El poder concedido a los empresarios es tal, asegura Marín, que se sienten con derecho a decidir si respetan o no los convenios colectivos e individuales, la legislación laboral y los convenios internacionales firmados por Panamá.

«La única forma de sobrevivir a este miserable gobierno, dirigido por la oligarquía con el consentimiento de Washington, y a su conducta antisindical, es no bajar la cabeza».

La situación no es diferente en Ecuador, donde el ultraliberal Daniel Noboa, miembro de una de las familias más ricas y poderosas del país, ha impulsado una reforma del Código Laboral que flexibiliza las condiciones y los contratos, precariza el mercado, alarga la jornada laboral, impone nuevos requisitos para el registro de los dirigentes y la inscripción de las organizaciones sindicales, modifica los requisitos para la firma y la renovación de los contratos y activa mecanismos para su «revisión de oficio».

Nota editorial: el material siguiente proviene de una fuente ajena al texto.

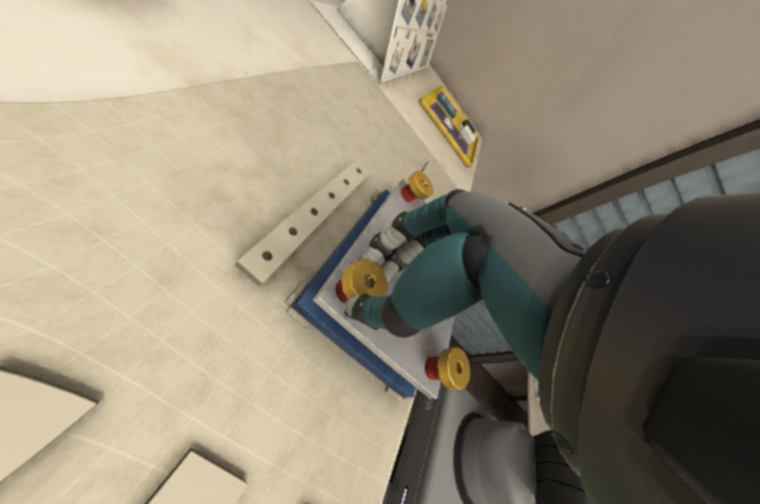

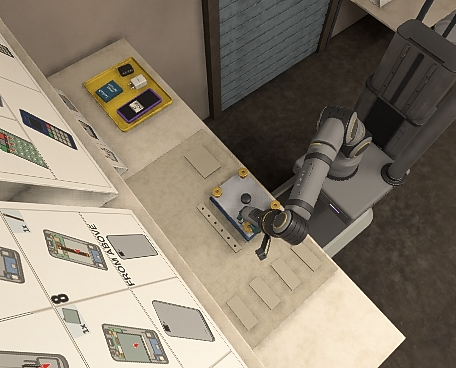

El informe de la CSI señala, además, la promulgación de una ley que permite la vigilancia sin orden judicial, así como la interceptación de comunicaciones y la recopilación de datos privados, tipificando «las amenazas» de forma lo suficientemente amplia como para criminalizar las protestas sociales y la actividad sindical. La nueva ley obliga además a las más de 13 000 organizaciones sociales, entre ellas los sindicatos, a divulgar información personal sobre sus miembros, so pena de disolución.

«Estamos asistiendo a una erosión global de los principios democráticos, financiada por los ricos e impulsada por líderes políticos autoritarios y de extrema derecha. Prácticamente un golpe de Estado de los multimillonarios contra la democracia. Las reivindicaciones de los trabajadores y las trabajadoras, que deberían constituir la base de la democracia, se silencian y se observa una mayor concentración de riqueza y poder en manos de un puñado de personas», resume el informe de la CSI. 

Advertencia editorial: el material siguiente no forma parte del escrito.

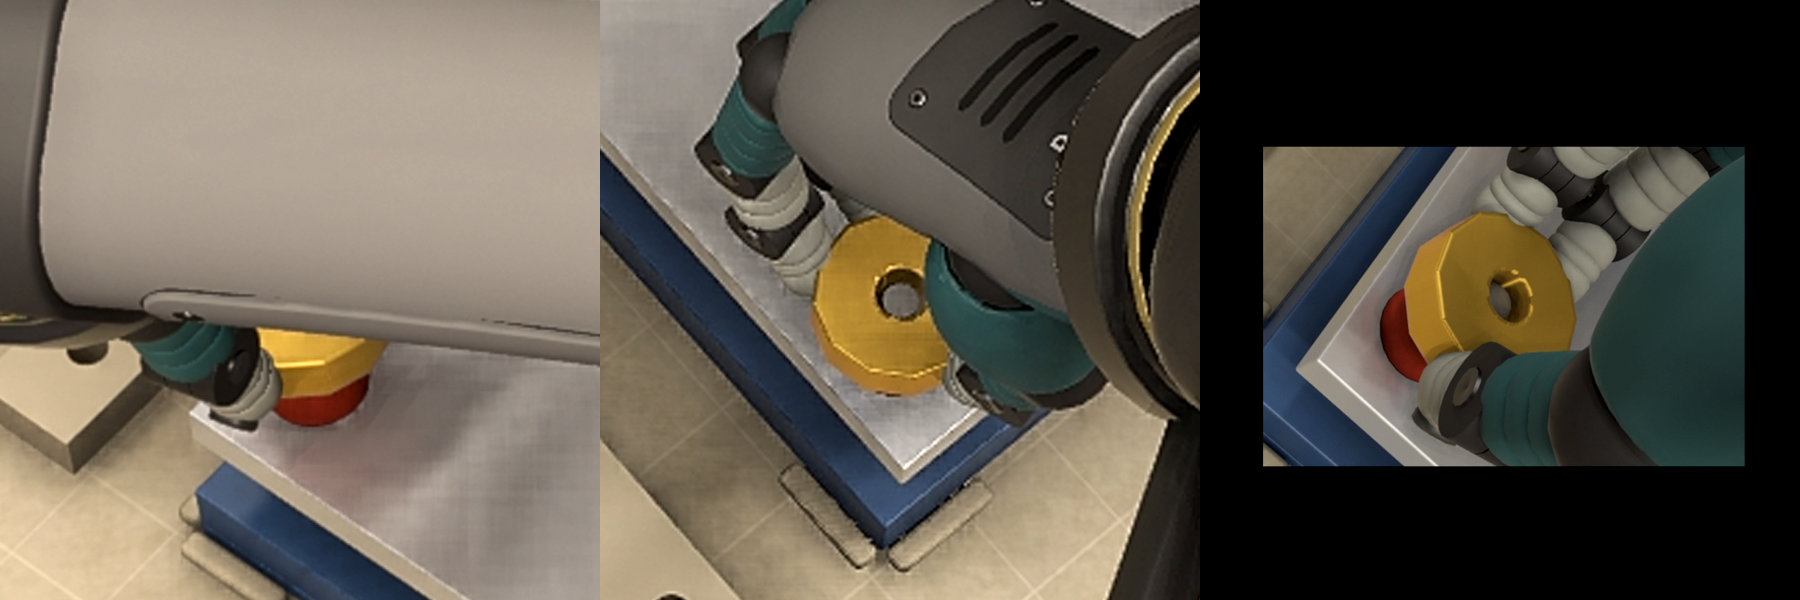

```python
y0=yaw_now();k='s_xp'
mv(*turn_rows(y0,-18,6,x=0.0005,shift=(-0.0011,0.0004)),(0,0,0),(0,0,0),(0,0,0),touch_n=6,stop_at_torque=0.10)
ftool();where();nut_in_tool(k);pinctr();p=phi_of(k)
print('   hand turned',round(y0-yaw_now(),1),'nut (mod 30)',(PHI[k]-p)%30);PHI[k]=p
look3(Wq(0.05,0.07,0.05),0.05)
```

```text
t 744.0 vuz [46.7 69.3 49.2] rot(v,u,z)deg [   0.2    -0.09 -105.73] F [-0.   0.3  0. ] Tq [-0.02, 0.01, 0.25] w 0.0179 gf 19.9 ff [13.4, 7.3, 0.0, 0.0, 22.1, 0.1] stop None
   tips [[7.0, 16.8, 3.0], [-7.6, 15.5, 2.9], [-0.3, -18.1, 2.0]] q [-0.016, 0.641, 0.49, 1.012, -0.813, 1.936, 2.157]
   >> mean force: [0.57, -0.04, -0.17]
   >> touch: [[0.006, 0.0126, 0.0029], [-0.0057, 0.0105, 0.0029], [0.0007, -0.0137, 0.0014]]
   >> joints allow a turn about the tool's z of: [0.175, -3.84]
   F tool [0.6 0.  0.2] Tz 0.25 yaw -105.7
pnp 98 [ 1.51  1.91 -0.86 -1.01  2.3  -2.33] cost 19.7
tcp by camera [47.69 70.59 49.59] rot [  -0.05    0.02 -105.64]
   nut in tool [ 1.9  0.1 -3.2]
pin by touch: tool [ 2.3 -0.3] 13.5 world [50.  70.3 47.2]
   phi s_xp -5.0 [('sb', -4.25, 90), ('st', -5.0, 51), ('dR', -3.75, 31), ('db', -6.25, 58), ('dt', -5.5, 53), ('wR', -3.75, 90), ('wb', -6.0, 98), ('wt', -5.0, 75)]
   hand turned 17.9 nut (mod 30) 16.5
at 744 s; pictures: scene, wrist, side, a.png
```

Para la organización sindical internacional, «las libertades y los derechos de los que dependen las personas para mantener un nivel de vida digno y unas condiciones laborales justas están siendo atacados por una pequeña minoría centrada en la acumulación de riqueza y poder. Numerosos multimillonarios de todo el mundo están confabulándose con líderes políticos, a menudo de derecha o de extrema derecha, para consolidar el poder y eliminar derechos».

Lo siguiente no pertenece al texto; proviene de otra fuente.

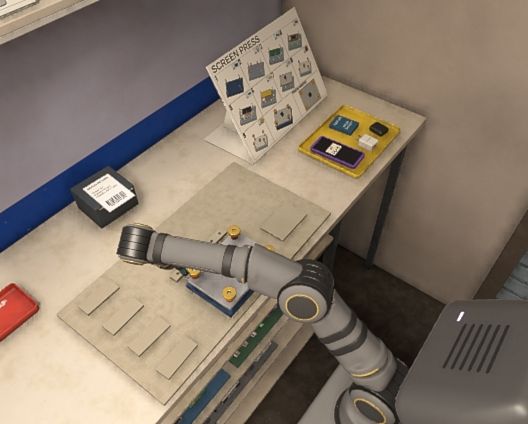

Los sindicatos están en el punto de mira, ya que los trabajadores y trabajadoras a los que representan son la base de los sistemas democráticos y lo que defienden son los pilares fundamentales de la democracia, la prosperidad y la libertad.

«Las tácticas varían, pero el objetivo de quienes mueven los hilos es el mismo: consolidar el poder y acallar la voz de los trabajadores. «En este sentido —concluye la CSI—, la solidaridad se convierte en la única vía que puede guiar a los trabajadores para superar este golpe de Estado contra la democracia, garantizando un futuro beneficioso para todos y no solo para unos pocos poderosos».